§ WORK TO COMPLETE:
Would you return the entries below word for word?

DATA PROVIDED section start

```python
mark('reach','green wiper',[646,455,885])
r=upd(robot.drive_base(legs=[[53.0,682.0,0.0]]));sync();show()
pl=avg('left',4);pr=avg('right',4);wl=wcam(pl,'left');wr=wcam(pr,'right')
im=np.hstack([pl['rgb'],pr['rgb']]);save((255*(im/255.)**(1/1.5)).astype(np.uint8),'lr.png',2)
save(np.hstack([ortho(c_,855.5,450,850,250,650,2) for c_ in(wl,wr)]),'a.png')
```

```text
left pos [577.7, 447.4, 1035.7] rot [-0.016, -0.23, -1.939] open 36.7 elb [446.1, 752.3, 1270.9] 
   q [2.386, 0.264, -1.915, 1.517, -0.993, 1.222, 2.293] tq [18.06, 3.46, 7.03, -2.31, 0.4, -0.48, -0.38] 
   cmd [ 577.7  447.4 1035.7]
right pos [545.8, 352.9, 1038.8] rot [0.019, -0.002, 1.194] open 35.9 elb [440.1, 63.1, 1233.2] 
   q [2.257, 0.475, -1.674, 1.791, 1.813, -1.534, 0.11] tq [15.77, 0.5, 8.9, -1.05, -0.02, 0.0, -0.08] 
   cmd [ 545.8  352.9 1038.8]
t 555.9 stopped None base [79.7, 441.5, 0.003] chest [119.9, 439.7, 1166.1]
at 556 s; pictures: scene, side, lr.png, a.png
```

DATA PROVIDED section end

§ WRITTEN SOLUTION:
```python
mark('reach','green wiper',[646,455,885])
r=upd(robot.drive_base(legs=[[53.0,682.0,0.0]]));sync();show()
pl=avg('left',4);pr=avg('right',4);wl=wcam(pl,'left');wr=wcam(pr,'right')
im=np.hstack([pl['rgb'],pr['rgb']]);save((255*(im/255.)**(1/1.5)).astype(np.uint8),'lr.png',2)
save(np.hstack([ortho(c_,855.5,450,850,250,650,2) for c_ in(wl,wr)]),'a.png')
```

```text
left pos [577.7, 447.4, 1035.7] rot [-0.016, -0.23, -1.939] open 36.7 elb [446.1, 752.3, 1270.9] 
   q [2.386, 0.264, -1.915, 1.517, -0.993, 1.222, 2.293] tq [18.06, 3.46, 7.03, -2.31, 0.4, -0.48, -0.38] 
   cmd [ 577.7  447.4 1035.7]
right pos [545.8, 352.9, 1038.8] rot [0.019, -0.002, 1.194] open 35.9 elb [440.1, 63.1, 1233.2] 
   q [2.257, 0.475, -1.674, 1.791, 1.813, -1.534, 0.11] tq [15.77, 0.5, 8.9, -1.05, -0.02, 0.0, -0.08] 
   cmd [ 545.8  352.9 1038.8]
t 555.9 stopped None base [79.7, 441.5, 0.003] chest [119.9, 439.7, 1166.1]
at 556 s; pictures: scene, side, lr.png, a.png
```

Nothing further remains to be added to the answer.